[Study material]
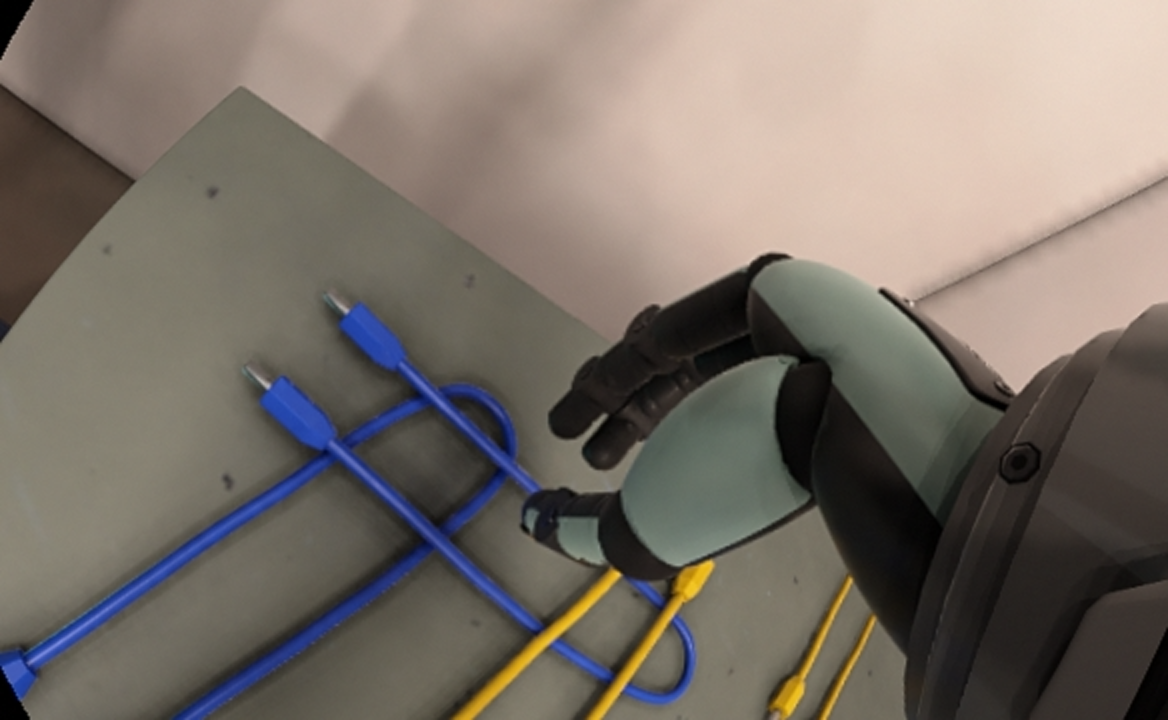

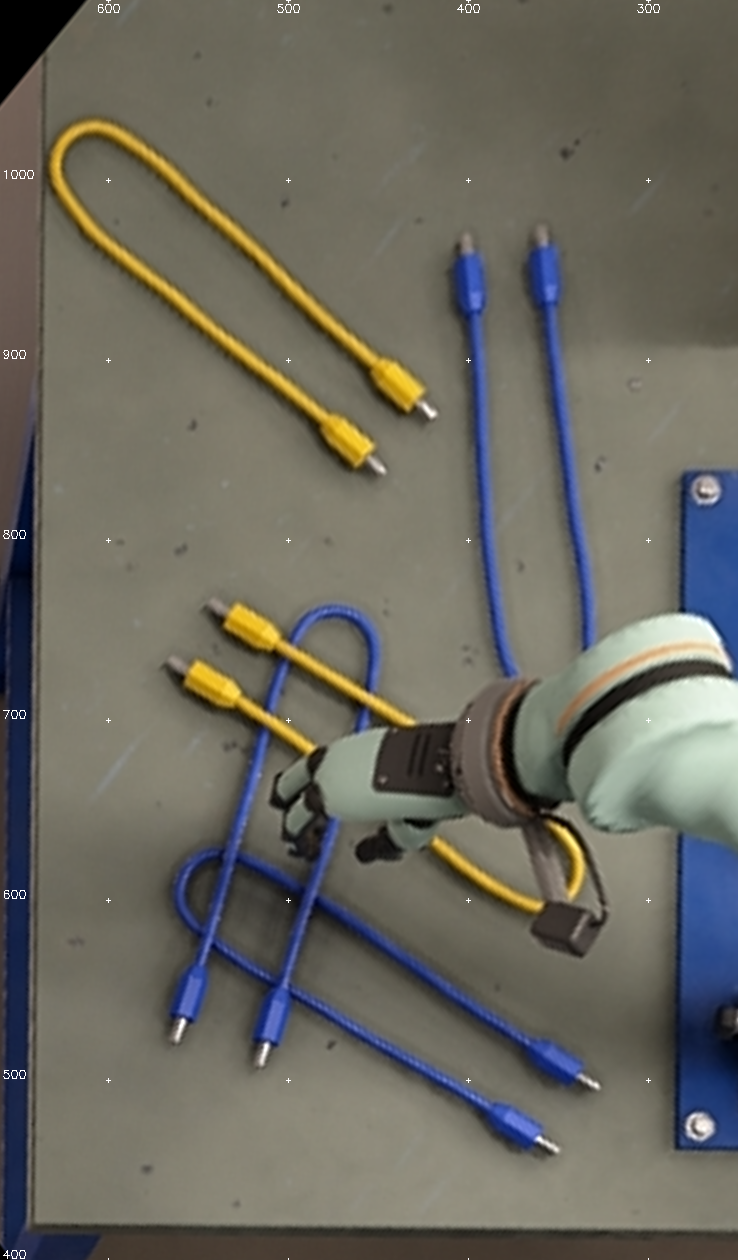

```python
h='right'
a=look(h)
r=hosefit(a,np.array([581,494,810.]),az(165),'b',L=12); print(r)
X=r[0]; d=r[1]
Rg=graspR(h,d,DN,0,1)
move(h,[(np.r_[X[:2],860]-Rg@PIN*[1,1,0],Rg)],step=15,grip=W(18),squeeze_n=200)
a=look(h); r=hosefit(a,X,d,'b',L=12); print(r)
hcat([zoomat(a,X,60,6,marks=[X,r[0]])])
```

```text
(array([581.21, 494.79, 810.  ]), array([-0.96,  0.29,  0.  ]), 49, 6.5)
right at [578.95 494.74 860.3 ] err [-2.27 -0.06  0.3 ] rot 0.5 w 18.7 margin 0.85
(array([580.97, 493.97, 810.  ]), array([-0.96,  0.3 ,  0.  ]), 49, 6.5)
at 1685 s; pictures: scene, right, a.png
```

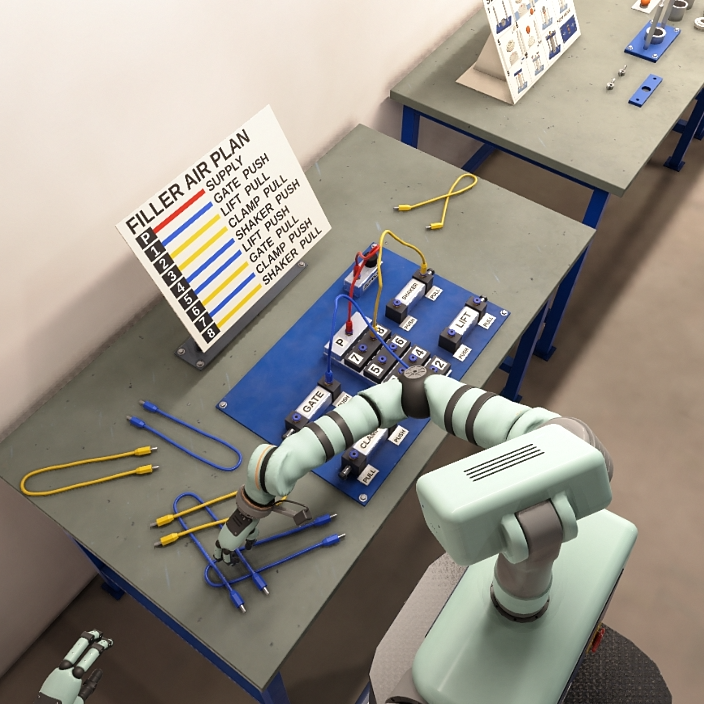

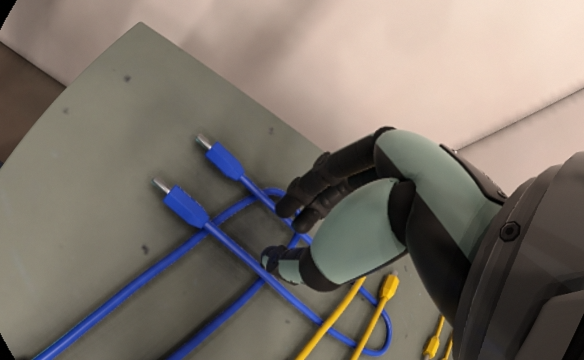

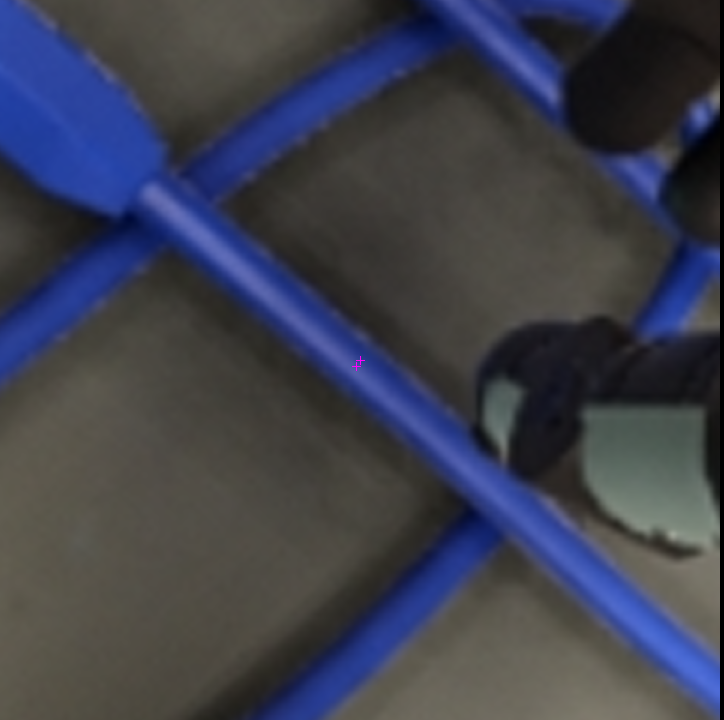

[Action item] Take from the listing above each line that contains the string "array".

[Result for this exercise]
r=hosefit(a,np.array([581,494,810.]),az(165),'b',L=12); print(r)
(array([581.21, 494.79, 810.  ]), array([-0.96,  0.29,  0.  ]), 49, 6.5)
(array([580.97, 493.97, 810.  ]), array([-0.96,  0.3 ,  0.  ]), 49, 6.5)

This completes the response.